Deshalb ein kleines Plädoyer: Wir brauchen wirkungsvolle Lösungen für ein angenehmes Raumklima auch im Sommer. Klimaschutz im doppelten Sinne. Wir müssten uns langsam mal vom Sofa erheben und tatkräftig anpacken. Vernünftig ausgestattete Gebäude (inklusive Dämmung) helfen – ohne Wenn und Aber. 

Übrigens: Die Energieeinsparverordnung (EnEV) fordert zwar nur beim Neubau den Nachweis zum sommerlichen Wärmeschutz, dennoch sind sich die Bau-Experten einig, dass auch bei einer Gebäudemodernisierung dieses wichtige Thema auf die Agenda gehört.

Schlussbemerkung 1: Die Argumente gelten gleichermaßen vom Einfamilienhaus bis zum Hochhaus.

Und – aus aktuellem Anlass – Schlussbemerkung 2: Der Gebäudetyp beeinflusst den erforderlichen Brandschutz. Gerade in Deutschland ist das Sicherheitsniveau insgesamt sehr hoch. Auch wenn es niemals vollständige Sicherheit gibt, hier ein Vergleich: Die Feuerwehr Frankfurt hat eine Liste angefertigt, in der seit 2011 insgesamt 95 Brände aufgeführt werden die „in Verbindung mit WDVS“ standen.

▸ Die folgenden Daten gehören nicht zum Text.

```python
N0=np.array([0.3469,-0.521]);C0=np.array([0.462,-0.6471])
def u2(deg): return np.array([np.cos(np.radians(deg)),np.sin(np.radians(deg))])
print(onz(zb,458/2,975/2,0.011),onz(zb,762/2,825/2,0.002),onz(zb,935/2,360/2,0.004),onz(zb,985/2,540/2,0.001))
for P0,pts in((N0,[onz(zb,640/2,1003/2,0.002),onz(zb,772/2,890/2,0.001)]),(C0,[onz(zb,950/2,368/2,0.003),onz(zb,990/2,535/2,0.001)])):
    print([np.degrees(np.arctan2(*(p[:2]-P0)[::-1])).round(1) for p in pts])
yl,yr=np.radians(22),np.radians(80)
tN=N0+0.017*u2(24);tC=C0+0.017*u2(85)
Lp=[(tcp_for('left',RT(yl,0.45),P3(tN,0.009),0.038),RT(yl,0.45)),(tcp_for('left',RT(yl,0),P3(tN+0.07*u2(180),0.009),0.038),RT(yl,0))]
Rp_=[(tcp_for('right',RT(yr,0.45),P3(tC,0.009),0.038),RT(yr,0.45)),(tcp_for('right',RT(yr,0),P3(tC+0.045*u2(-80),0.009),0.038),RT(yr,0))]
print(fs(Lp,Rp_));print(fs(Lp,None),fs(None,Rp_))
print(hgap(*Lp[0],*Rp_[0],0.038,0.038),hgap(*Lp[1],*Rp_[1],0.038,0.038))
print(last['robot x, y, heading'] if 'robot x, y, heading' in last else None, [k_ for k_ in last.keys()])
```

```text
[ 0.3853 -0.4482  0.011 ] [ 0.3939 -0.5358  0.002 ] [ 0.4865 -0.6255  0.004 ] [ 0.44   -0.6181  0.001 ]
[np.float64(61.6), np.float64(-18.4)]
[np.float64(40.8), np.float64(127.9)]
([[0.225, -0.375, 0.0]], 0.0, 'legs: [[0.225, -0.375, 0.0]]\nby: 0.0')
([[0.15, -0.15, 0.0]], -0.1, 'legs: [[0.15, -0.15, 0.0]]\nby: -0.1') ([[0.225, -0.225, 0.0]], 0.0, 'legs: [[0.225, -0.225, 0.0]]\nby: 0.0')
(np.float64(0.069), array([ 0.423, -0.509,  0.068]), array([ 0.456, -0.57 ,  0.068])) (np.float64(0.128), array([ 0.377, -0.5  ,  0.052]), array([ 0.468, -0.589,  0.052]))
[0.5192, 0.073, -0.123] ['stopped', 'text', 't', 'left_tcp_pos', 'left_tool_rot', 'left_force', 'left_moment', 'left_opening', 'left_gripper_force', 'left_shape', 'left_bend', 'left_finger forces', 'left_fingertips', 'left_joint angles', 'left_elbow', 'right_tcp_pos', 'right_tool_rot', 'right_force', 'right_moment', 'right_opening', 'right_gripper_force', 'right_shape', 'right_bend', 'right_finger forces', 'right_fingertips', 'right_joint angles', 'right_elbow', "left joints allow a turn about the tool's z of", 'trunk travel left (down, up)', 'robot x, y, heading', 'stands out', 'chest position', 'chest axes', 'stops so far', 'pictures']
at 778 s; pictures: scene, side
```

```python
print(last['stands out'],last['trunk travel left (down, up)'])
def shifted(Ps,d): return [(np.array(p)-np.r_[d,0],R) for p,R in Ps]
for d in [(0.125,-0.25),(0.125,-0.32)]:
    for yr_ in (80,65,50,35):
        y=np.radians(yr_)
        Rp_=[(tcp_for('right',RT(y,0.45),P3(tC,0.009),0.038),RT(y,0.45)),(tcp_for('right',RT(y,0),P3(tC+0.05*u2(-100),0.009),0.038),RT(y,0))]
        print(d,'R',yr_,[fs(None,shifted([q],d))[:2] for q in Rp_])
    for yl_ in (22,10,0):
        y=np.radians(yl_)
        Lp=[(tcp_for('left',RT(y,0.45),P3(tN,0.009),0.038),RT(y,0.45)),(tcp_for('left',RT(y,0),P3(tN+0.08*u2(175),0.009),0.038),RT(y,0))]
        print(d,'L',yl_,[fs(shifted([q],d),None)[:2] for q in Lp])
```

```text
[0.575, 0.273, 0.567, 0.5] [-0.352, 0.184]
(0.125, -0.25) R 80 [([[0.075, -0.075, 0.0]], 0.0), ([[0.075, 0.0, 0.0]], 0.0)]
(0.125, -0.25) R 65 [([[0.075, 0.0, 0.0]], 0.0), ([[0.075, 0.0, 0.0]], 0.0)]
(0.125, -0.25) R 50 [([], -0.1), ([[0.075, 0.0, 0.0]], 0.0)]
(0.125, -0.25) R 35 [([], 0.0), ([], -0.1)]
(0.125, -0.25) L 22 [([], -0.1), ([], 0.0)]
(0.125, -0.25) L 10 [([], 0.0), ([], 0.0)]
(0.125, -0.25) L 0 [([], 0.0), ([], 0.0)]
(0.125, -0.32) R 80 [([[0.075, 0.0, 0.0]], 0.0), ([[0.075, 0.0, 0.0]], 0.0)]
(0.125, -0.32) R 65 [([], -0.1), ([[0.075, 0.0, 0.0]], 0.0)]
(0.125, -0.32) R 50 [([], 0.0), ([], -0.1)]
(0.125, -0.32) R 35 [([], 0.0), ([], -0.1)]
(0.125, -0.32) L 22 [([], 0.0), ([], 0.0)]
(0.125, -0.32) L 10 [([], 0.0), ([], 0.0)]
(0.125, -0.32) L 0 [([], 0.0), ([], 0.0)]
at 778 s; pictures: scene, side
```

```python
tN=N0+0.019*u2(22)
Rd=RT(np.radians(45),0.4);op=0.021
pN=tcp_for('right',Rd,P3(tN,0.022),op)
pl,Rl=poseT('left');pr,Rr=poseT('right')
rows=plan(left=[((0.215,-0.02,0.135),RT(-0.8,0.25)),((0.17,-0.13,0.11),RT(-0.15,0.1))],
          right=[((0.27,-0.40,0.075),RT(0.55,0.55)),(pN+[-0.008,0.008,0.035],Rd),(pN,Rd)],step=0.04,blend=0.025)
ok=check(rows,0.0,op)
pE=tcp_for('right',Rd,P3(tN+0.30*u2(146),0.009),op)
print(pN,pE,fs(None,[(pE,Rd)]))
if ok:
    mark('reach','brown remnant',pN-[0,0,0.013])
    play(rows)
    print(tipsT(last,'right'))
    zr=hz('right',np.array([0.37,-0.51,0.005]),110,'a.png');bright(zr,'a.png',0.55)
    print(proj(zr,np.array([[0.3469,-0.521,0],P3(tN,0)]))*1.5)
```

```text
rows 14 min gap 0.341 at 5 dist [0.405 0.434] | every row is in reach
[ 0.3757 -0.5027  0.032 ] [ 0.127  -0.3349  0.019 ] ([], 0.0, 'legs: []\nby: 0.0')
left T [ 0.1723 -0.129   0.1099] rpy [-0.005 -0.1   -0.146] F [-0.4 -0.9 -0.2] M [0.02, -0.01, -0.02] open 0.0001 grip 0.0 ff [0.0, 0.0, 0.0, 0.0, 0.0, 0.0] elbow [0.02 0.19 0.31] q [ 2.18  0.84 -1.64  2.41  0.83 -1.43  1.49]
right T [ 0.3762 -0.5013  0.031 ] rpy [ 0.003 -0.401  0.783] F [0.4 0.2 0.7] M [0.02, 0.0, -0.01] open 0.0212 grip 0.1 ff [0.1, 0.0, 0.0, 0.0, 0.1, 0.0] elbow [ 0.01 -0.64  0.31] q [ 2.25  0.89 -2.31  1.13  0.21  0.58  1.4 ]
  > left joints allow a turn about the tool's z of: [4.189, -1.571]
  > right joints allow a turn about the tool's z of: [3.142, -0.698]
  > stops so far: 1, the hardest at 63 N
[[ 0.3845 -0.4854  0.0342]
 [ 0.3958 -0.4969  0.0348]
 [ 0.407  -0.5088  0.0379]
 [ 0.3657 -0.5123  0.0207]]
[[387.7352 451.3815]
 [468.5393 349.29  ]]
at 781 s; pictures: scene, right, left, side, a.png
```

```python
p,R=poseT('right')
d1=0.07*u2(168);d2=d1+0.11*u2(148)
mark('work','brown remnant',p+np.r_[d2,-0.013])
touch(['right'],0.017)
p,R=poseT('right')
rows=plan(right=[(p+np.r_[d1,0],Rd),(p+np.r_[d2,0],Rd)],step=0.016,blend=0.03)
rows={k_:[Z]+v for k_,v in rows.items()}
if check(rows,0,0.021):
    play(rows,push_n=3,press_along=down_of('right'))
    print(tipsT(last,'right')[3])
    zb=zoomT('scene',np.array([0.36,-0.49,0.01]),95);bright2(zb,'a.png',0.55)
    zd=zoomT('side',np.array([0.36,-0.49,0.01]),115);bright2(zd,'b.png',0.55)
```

Dem stehen im selben Zeitraum insgesamt weit mehr als eine Million Brände gegenüber. Ein Hochhaus zu räumen, weil die Dämmung brennen könnte – wie jetzt in Wuppertal – kann man machen. Es spricht auch nichts dagegen, gedämmte Hochhäuser zu überprüfen. Doch bei vielen hunderttausend Bränden, die etwa durch defekte Elektrogeräte, Kerzen oder Zigaretten verursacht wurden und werden, sollte man auch in diese Richtung aufklären – und Brandgefahren in die richtige Relation bringen.

Sonst bleibt der Beigeschmack, dass es manchmal gar nicht um den Brandschutz geht, sondern das Unglück von Menschen dazu instrumentalisiert wird, eigene Ziele durchzusetzen (hier: Fassadendämmung schlecht zu machen). Objektiv betrachtet ist die Brandgefahr durch WDVS – verglichen mit der Gesamtzahl aller Brandereignisse – gering. Ein deutlich höheres Risiko ist ohne Frage der Klimawandel. Und der bedroht uns alle. Überall.